One could argue, based on this example, that aerobic exercise burns nearly twice as many calories as resistance exercise, proving all those infomercials correct. But not so fast, because this assumption is based solely on a session to session comparison, with no data given for the post-workout physiological benefits. As such, one gets a false picture of what’s really going on.

And this is what the rest of the story reveals, what those tables––and those infomercials––don’t. Namely, that over time, building lean muscle tissue through resistance training can increase one’s basal metabolic rate (how many calories the body burns while at rest). And that seemingly inconspicuous physiological process can translate in BIG caloric deficit numbers.

How? Because muscle tissue is the most metabolically active tissue in the body, consuming calories on a 24/7 basis. A pound of muscle tissue will burn seven to 10 calories daily per pound. Compare that to fat, which burns two to three calories daily per pound. So remodeling the body simply by replacing a pound of fat with a pound of muscle, well, that basal metabolic rate number just goes up higher and higher.

By incorporating resistance training in your fitness regimen, you could reasonably expect to gain three to five pounds of muscle mass in three to four months. That remodeling of body tissue translates into the burning of 21 to 50 additional calories per day.

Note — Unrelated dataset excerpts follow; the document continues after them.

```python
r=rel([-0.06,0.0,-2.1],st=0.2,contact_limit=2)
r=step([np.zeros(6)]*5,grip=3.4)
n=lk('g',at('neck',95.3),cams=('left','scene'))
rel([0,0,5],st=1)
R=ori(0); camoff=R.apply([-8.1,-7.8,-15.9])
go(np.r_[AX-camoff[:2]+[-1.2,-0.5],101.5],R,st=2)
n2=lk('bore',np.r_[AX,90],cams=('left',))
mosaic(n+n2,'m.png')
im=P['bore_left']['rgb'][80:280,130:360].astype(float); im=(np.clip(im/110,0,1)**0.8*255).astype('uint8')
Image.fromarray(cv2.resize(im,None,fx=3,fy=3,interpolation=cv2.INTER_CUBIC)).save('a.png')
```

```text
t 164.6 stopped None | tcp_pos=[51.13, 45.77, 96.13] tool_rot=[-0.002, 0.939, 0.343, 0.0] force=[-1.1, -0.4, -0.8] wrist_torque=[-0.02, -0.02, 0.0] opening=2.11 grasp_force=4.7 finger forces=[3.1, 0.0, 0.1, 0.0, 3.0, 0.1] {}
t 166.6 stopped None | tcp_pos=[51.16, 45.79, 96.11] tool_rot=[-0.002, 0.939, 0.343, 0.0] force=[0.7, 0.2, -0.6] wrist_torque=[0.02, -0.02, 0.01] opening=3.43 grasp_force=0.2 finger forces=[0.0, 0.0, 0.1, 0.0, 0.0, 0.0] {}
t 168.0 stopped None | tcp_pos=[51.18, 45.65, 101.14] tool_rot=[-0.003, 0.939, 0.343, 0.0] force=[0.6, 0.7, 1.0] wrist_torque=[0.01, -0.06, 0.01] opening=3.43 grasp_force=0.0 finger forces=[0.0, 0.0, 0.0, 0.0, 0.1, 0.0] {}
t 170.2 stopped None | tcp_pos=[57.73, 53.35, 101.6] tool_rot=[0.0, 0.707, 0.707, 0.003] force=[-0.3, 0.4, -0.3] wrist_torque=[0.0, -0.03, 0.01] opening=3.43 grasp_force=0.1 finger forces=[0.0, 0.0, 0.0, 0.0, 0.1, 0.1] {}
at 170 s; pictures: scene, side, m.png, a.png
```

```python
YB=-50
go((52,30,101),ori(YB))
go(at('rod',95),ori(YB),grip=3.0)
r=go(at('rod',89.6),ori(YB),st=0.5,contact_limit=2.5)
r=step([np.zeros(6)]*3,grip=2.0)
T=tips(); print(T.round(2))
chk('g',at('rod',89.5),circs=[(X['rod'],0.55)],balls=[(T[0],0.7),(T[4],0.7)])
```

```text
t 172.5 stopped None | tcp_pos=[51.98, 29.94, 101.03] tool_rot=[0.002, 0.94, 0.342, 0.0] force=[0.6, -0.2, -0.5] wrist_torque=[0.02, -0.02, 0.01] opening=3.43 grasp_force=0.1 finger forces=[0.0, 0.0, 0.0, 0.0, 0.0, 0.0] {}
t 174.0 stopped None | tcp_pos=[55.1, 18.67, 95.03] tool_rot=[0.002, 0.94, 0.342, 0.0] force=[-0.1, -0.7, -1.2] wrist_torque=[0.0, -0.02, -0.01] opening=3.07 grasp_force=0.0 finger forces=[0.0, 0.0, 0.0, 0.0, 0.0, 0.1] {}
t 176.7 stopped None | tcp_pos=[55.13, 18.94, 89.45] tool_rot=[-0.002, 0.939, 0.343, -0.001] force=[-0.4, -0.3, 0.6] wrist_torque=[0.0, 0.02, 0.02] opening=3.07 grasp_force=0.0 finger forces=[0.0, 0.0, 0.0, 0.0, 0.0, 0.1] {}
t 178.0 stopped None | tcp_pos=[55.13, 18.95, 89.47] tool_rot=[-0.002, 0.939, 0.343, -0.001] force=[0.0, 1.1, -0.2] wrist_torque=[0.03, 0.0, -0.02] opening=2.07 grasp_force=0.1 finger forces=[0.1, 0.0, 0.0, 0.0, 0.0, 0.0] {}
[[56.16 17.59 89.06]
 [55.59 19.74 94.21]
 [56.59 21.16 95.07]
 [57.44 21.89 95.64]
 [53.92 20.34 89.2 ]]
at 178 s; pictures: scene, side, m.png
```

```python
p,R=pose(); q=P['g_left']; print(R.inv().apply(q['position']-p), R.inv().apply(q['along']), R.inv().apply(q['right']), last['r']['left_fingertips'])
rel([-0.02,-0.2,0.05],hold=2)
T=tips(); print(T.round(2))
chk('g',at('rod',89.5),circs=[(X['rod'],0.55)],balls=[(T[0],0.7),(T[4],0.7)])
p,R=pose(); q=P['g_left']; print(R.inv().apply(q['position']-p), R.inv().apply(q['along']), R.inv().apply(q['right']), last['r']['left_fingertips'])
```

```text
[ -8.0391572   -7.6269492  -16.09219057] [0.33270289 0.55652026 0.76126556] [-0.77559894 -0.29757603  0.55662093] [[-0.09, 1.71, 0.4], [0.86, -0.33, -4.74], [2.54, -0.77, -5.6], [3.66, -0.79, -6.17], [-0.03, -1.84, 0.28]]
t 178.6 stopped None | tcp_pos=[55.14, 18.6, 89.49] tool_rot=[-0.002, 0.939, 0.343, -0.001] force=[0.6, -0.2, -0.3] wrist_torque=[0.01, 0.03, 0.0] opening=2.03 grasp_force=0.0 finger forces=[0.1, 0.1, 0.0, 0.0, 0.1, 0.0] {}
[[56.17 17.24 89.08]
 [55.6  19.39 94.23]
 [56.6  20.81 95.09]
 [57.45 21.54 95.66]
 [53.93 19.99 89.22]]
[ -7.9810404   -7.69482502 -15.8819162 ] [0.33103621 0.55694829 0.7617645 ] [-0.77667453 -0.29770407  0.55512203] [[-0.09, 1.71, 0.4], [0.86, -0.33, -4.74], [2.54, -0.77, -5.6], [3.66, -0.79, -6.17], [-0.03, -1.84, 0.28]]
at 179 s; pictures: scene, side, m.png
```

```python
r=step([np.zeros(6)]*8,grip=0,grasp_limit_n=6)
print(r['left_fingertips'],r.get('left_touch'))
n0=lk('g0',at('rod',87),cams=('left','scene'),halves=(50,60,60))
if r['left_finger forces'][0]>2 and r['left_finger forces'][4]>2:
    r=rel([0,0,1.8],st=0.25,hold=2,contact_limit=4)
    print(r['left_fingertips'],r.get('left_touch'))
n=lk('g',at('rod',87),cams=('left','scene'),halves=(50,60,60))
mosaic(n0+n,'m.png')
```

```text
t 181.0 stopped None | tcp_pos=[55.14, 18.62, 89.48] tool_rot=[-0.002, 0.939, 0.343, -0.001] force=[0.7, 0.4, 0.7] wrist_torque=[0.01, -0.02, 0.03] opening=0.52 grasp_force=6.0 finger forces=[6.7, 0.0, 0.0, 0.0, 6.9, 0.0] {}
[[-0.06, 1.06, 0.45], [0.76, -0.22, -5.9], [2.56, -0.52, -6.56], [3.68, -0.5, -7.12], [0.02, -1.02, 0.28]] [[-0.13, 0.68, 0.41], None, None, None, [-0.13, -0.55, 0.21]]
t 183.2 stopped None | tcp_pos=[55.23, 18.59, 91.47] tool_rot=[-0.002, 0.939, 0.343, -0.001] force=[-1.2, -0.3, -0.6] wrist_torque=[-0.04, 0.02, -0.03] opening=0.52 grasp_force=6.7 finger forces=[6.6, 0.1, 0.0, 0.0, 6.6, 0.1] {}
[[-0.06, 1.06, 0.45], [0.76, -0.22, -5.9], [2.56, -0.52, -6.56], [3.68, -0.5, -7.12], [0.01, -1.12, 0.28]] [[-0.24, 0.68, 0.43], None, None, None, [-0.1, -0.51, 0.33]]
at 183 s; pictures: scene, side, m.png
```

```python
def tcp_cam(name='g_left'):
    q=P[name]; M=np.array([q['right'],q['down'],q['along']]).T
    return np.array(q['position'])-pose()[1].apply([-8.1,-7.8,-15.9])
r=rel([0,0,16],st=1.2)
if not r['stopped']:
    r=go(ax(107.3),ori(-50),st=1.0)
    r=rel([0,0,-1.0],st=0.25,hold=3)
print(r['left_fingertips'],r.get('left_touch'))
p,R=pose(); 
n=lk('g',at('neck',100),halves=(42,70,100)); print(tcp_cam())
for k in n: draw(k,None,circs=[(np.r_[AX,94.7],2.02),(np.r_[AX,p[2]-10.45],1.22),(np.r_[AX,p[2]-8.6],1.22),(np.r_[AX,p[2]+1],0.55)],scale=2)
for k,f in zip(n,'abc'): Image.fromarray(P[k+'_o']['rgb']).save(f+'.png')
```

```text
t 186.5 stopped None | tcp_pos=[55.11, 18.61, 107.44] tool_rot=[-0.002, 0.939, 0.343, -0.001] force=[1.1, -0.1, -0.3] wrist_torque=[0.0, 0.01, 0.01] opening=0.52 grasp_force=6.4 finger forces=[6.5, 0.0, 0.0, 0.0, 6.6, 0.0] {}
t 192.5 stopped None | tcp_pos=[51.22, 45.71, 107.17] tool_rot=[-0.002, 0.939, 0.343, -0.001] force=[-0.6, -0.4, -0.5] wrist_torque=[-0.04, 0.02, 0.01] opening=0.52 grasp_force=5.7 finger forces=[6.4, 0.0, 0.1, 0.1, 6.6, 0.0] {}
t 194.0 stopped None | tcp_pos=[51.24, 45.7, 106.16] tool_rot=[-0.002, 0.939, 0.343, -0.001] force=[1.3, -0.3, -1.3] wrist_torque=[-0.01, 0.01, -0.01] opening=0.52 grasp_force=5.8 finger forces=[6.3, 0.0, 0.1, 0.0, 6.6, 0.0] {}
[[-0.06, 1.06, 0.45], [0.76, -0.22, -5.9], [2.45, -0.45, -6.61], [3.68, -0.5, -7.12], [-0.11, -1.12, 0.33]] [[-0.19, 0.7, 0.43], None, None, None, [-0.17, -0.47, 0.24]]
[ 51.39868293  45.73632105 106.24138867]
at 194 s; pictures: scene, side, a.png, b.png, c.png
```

And remember, that’s free caloric burn 24/7.

By the same token, because aerobic exercise is more of a cardiovascular activity than a musclular resistance activity, it cannot elicit that round-the-clock “calorie burning” effect on the body that resistance exercise can.

Bumping up ones basal metabolic rate can have a much more dramatic effect on the caloric burn, so much so that physiologists have determined building lean muscle tissue is actually THE key to increasing one’s metabolism.

But don’t take my word for it. There are a gazillion studies out there that support this thesis, and for the sake of brevity I’ll use results from an oft cited study, the April 2001 edition of Medicine and Science in Sports and Exercise. Researchers found that at the end of 26 weeks of resistance training, participant’s basal metabolic rates had increased by 7 percent, providing the burning of approximately 100 extra calories per day.

It’s pretty simple math really: Increased basal metabolic rate = more calories burned = weight loss. I rest my case.